There are just two trim levels for the 2013 Ford C-Max Hybrid: SE (starting at $25,995 with delivery) and SEL, which adds $3,000 to the price.
All C-Max Hybrids come with standard 17-inch aluminum alloy wheels, a six-speaker AM/FM/CD/MP3 audio system with USB and auxiliary input jacks, an illuminated glove box, keyless entry, dual-zone automatic climate control, rear-seat heater vents, the Sync voice-controls system, and the SmartGauge digital display system with InfoGuide screens that let the driver configure information on the car's operation and energy consumption.
Options on the SE trim level include a Winter package (heated power mirrors with side indicators, and puddle lamps), a Power Liftgate and Rear Park Assist package, and a package that bundles Sync Services, the MyFord Touch voice-control system, and Sirius XM satellite radio.
The SEL trim level adds Sync with MyFord Touch, a push-button start with proximity sensing, rain-sensing wipers, a reversing proximity warning system, heated and leather-trimmed front seats, and ambient LED interior lighting.
Options for the C-Max Hybrid SEL model include a panoramic moonroof, the Power Liftgate and Park Assist package, a Premium Audio package, a Hands-Free Technology package that offers hands-free liftgate operation triggered by a kicking motion below the bumper, and a Parking Technology package that lets the driver direct the C-Max to steer itself into a parallel parking space.
2013 Ford C-Max
The 2013 Ford C-Max Hybrid is EPA-rated at 47 mpg combined, making it the second most fuel-efficient car sold in the U.S. without a plug.
The EPA gives the 2013 Ford C-Max Hybrid a 47-mpg rating on all three of its measurements: city, highway, and combined gas mileage.
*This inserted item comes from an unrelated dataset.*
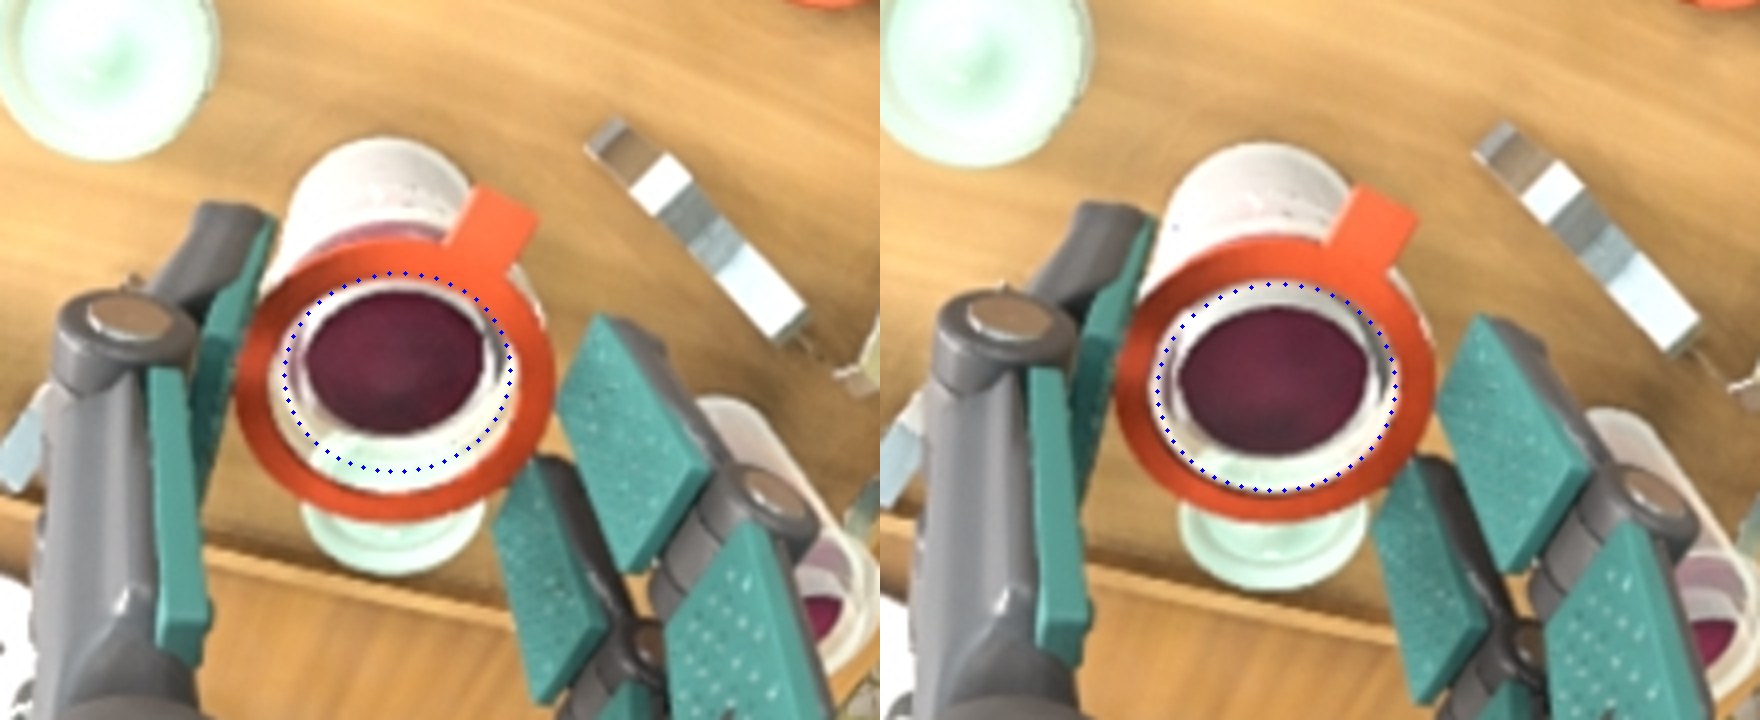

That combined figure is just 3 mpg lower than the smaller Prius Liftback, and 5 mpg higher than the Prius wagon.
In a mix of city stop-and-go and freeway driving, we saw figures of 37 mpg over a total distance of about 50 miles, including quite a lot of energetic mountain driving. On a shorter and more urban 20-mile route, we logged 44 mpg.
Ford proudly promotes the C-Max Hybrid as having a total range of 570 miles, higher than that of any Prius at the EPA-rated mileage. We think any family using the C-Max is likely to require rest stops well before achieving that distance, but reducing gasoline stops is always a good thing.
UPDATE: While the 2013 Ford C-Max Hybrid was originally rated at 47 mpg combined (47 mpg city, 47 mpg highway), Ford was forced in August 2013 to lower its ratings to 43 mpg combined (45 mpg city, 40 mpg highway). The reduction came after Ford admitted that it had used the gas-mileage figures for the 2013 Fusion Hybrid sedan, which fell into the same weight class and used an identical powertrain. That practice was entirely legal under EPA rules, but after widespread buyer complaints and an investigation by the EPA into its real-world fuel economy, the company agreed to lower the ratings.
Then, in June 2014 Ford again lowered the ratings--this time to 40 mpg combined (42 mpg city, 37 mpg highway) after discovering errors in lab-test measurements and calculations for aerodynamic drag. Ford agreed with the EPA to reduce the ratings a second time, and send a check for the increased gasoline costs to all owners of 2013 C-Max Hybrids, along with five other cars whose ratings were reduced at the same time. While 40 mpg is still higher than the majority of cars on the market, it is a lower rating than the larger (if less powerful) Toyota Prius V wagon.